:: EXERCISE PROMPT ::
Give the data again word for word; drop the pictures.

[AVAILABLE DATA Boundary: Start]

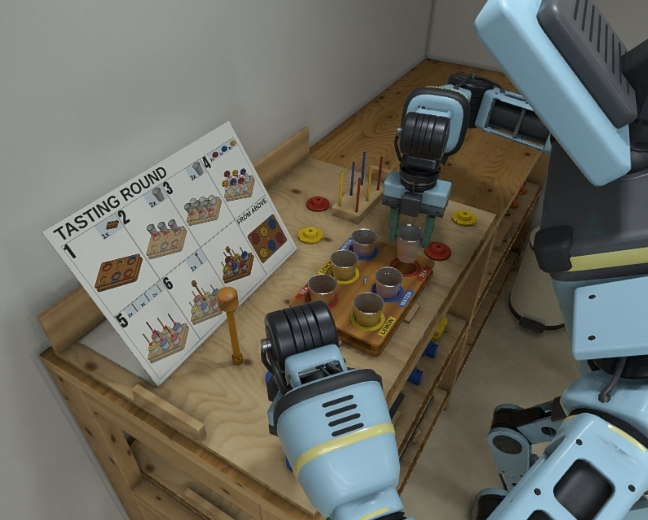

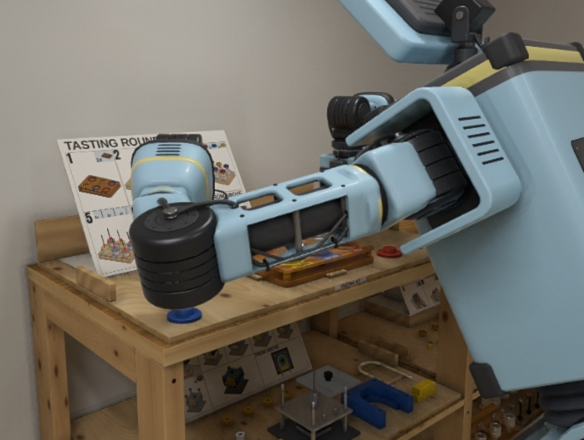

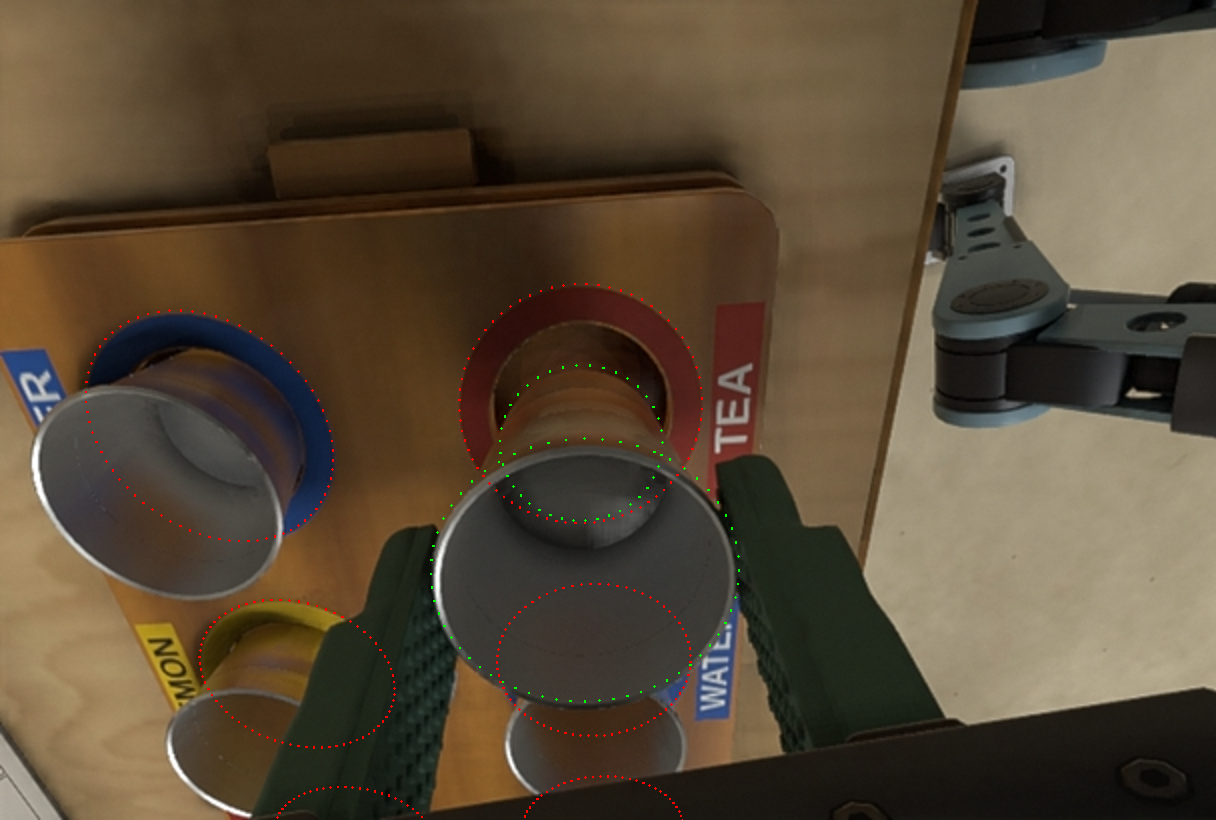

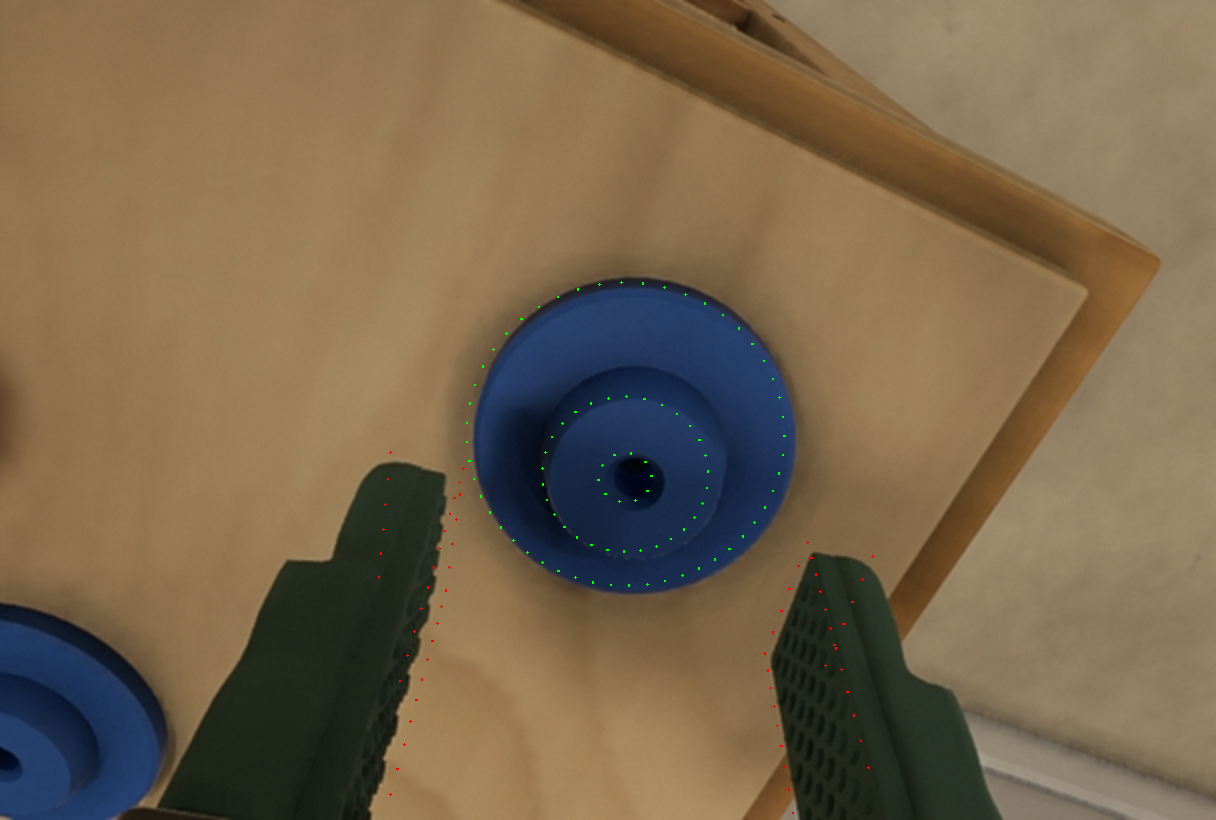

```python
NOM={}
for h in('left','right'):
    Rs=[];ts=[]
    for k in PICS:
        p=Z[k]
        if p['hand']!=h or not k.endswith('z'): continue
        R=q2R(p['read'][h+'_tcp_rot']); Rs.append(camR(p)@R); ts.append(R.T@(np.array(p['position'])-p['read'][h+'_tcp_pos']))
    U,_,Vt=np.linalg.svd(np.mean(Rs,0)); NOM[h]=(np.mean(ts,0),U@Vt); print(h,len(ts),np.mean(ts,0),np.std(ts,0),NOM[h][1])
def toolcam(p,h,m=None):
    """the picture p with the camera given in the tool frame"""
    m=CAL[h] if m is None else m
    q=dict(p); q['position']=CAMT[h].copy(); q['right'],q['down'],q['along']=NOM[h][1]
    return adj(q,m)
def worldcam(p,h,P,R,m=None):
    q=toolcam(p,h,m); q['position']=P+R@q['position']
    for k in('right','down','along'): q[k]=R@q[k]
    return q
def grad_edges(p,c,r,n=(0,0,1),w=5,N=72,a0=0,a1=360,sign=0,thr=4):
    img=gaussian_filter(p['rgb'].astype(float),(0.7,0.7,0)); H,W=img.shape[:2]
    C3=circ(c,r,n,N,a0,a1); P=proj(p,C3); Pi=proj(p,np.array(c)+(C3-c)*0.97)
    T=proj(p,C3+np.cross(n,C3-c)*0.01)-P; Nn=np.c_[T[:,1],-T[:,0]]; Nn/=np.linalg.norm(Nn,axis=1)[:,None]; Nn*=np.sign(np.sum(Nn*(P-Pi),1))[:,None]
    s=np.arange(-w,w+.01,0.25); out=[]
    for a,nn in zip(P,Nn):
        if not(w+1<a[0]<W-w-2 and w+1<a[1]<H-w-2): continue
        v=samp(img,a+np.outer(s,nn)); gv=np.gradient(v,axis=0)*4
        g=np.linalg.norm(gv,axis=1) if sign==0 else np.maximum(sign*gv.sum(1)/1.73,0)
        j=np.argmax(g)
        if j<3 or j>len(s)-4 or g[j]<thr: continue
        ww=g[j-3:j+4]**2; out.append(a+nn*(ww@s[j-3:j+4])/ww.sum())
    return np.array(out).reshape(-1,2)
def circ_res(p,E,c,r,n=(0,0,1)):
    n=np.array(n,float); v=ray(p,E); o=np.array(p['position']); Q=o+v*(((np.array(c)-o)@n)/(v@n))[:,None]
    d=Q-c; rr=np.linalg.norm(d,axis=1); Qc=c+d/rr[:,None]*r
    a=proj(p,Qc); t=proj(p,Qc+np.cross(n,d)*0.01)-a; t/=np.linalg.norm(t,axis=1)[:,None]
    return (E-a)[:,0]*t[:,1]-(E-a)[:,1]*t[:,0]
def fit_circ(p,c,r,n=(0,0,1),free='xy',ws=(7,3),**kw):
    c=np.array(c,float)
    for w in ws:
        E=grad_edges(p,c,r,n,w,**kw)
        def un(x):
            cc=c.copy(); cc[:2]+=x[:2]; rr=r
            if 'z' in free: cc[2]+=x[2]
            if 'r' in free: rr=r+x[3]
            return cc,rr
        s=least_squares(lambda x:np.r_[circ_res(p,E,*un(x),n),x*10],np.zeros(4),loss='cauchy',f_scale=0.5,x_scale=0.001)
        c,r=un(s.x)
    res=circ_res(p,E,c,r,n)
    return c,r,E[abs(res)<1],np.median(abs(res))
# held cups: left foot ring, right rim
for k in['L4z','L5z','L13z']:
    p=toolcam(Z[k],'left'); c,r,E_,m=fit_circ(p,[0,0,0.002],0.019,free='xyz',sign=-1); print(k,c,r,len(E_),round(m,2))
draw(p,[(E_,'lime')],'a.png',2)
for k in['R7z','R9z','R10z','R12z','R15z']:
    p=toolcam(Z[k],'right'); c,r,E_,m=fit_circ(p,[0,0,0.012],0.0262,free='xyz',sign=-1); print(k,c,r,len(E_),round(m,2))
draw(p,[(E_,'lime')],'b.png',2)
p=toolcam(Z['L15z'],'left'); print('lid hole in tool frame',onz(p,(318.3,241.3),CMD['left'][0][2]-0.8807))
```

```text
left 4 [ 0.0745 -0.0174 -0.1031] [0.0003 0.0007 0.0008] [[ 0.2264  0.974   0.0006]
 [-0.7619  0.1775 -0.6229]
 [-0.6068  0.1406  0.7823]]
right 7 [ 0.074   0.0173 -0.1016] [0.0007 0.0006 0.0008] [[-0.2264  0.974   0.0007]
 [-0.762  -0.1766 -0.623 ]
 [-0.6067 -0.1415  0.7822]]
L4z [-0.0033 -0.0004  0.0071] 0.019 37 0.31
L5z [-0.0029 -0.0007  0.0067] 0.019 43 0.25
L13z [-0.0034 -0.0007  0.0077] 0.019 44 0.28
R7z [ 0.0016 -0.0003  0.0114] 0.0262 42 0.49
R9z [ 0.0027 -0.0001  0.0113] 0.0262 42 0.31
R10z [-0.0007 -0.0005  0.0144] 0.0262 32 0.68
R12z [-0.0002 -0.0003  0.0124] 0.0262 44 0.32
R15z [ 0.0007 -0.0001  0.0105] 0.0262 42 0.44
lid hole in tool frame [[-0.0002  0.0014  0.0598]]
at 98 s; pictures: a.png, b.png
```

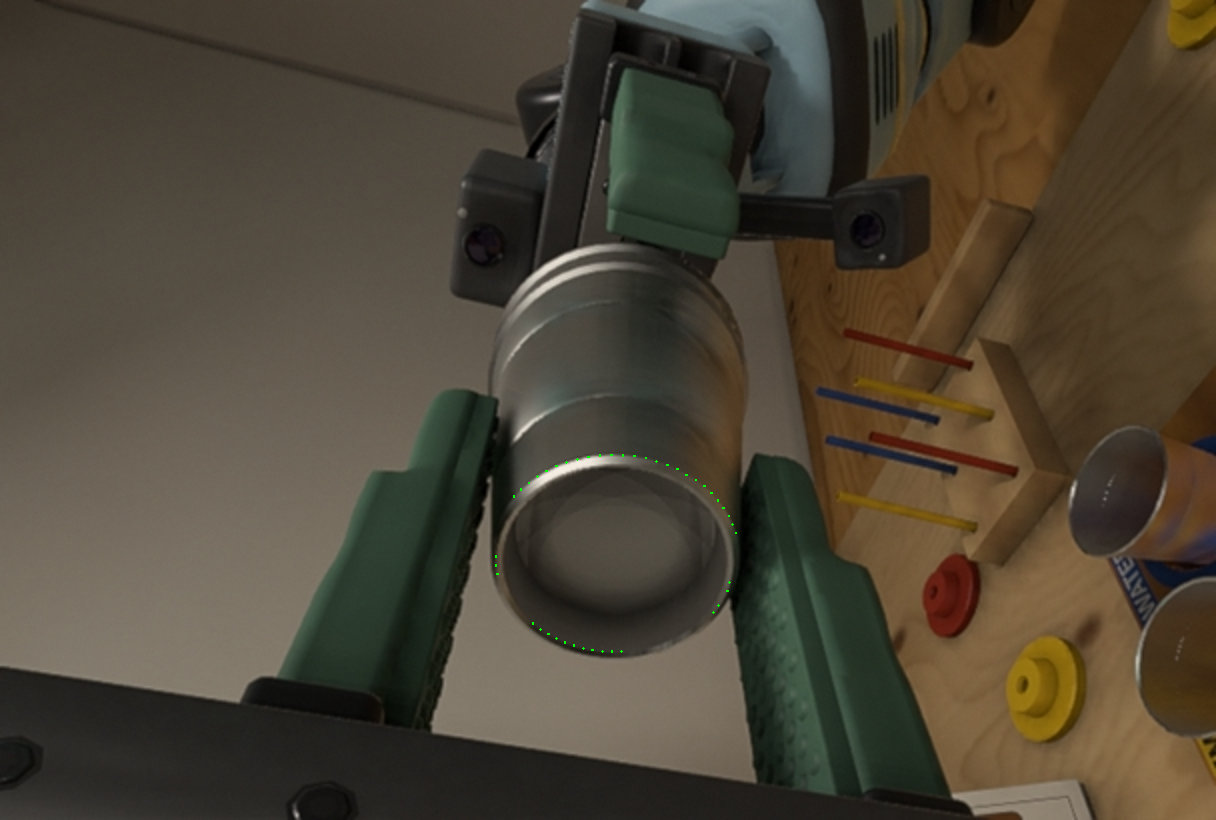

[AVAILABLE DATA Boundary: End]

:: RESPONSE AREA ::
```python
NOM={}
for h in('left','right'):
    Rs=[];ts=[]
    for k in PICS:
        p=Z[k]
        if p['hand']!=h or not k.endswith('z'): continue
        R=q2R(p['read'][h+'_tcp_rot']); Rs.append(camR(p)@R); ts.append(R.T@(np.array(p['position'])-p['read'][h+'_tcp_pos']))
    U,_,Vt=np.linalg.svd(np.mean(Rs,0)); NOM[h]=(np.mean(ts,0),U@Vt); print(h,len(ts),np.mean(ts,0),np.std(ts,0),NOM[h][1])
def toolcam(p,h,m=None):
    """the picture p with the camera given in the tool frame"""
    m=CAL[h] if m is None else m
    q=dict(p); q['position']=CAMT[h].copy(); q['right'],q['down'],q['along']=NOM[h][1]
    return adj(q,m)
def worldcam(p,h,P,R,m=None):
    q=toolcam(p,h,m); q['position']=P+R@q['position']
    for k in('right','down','along'): q[k]=R@q[k]
    return q
def grad_edges(p,c,r,n=(0,0,1),w=5,N=72,a0=0,a1=360,sign=0,thr=4):
    img=gaussian_filter(p['rgb'].astype(float),(0.7,0.7,0)); H,W=img.shape[:2]
    C3=circ(c,r,n,N,a0,a1); P=proj(p,C3); Pi=proj(p,np.array(c)+(C3-c)*0.97)
    T=proj(p,C3+np.cross(n,C3-c)*0.01)-P; Nn=np.c_[T[:,1],-T[:,0]]; Nn/=np.linalg.norm(Nn,axis=1)[:,None]; Nn*=np.sign(np.sum(Nn*(P-Pi),1))[:,None]
    s=np.arange(-w,w+.01,0.25); out=[]
    for a,nn in zip(P,Nn):
        if not(w+1<a[0]<W-w-2 and w+1<a[1]<H-w-2): continue
        v=samp(img,a+np.outer(s,nn)); gv=np.gradient(v,axis=0)*4
        g=np.linalg.norm(gv,axis=1) if sign==0 else np.maximum(sign*gv.sum(1)/1.73,0)
        j=np.argmax(g)
        if j<3 or j>len(s)-4 or g[j]<thr: continue
        ww=g[j-3:j+4]**2; out.append(a+nn*(ww@s[j-3:j+4])/ww.sum())
    return np.array(out).reshape(-1,2)
def circ_res(p,E,c,r,n=(0,0,1)):
    n=np.array(n,float); v=ray(p,E); o=np.array(p['position']); Q=o+v*(((np.array(c)-o)@n)/(v@n))[:,None]
    d=Q-c; rr=np.linalg.norm(d,axis=1); Qc=c+d/rr[:,None]*r
    a=proj(p,Qc); t=proj(p,Qc+np.cross(n,d)*0.01)-a; t/=np.linalg.norm(t,axis=1)[:,None]
    return (E-a)[:,0]*t[:,1]-(E-a)[:,1]*t[:,0]
def fit_circ(p,c,r,n=(0,0,1),free='xy',ws=(7,3),**kw):
    c=np.array(c,float)
    for w in ws:
        E=grad_edges(p,c,r,n,w,**kw)
        def un(x):
            cc=c.copy(); cc[:2]+=x[:2]; rr=r
            if 'z' in free: cc[2]+=x[2]
            if 'r' in free: rr=r+x[3]
            return cc,rr
        s=least_squares(lambda x:np.r_[circ_res(p,E,*un(x),n),x*10],np.zeros(4),loss='cauchy',f_scale=0.5,x_scale=0.001)
        c,r=un(s.x)
    res=circ_res(p,E,c,r,n)
    return c,r,E[abs(res)<1],np.median(abs(res))
# held cups: left foot ring, right rim
for k in['L4z','L5z','L13z']:
    p=toolcam(Z[k],'left'); c,r,E_,m=fit_circ(p,[0,0,0.002],0.019,free='xyz',sign=-1); print(k,c,r,len(E_),round(m,2))
draw(p,[(E_,'lime')],'a.png',2)
for k in['R7z','R9z','R10z','R12z','R15z']:
    p=toolcam(Z[k],'right'); c,r,E_,m=fit_circ(p,[0,0,0.012],0.0262,free='xyz',sign=-1); print(k,c,r,len(E_),round(m,2))
draw(p,[(E_,'lime')],'b.png',2)
p=toolcam(Z['L15z'],'left'); print('lid hole in tool frame',onz(p,(318.3,241.3),CMD['left'][0][2]-0.8807))
```

```text
left 4 [ 0.0745 -0.0174 -0.1031] [0.0003 0.0007 0.0008] [[ 0.2264  0.974   0.0006]
 [-0.7619  0.1775 -0.6229]
 [-0.6068  0.1406  0.7823]]
right 7 [ 0.074   0.0173 -0.1016] [0.0007 0.0006 0.0008] [[-0.2264  0.974   0.0007]
 [-0.762  -0.1766 -0.623 ]
 [-0.6067 -0.1415  0.7822]]
L4z [-0.0033 -0.0004  0.0071] 0.019 37 0.31
L5z [-0.0029 -0.0007  0.0067] 0.019 43 0.25
L13z [-0.0034 -0.0007  0.0077] 0.019 44 0.28
R7z [ 0.0016 -0.0003  0.0114] 0.0262 42 0.49
R9z [ 0.0027 -0.0001  0.0113] 0.0262 42 0.31
R10z [-0.0007 -0.0005  0.0144] 0.0262 32 0.68
R12z [-0.0002 -0.0003  0.0124] 0.0262 44 0.32
R15z [ 0.0007 -0.0001  0.0105] 0.0262 42 0.44
lid hole in tool frame [[-0.0002  0.0014  0.0598]]
at 98 s; pictures: a.png, b.png
```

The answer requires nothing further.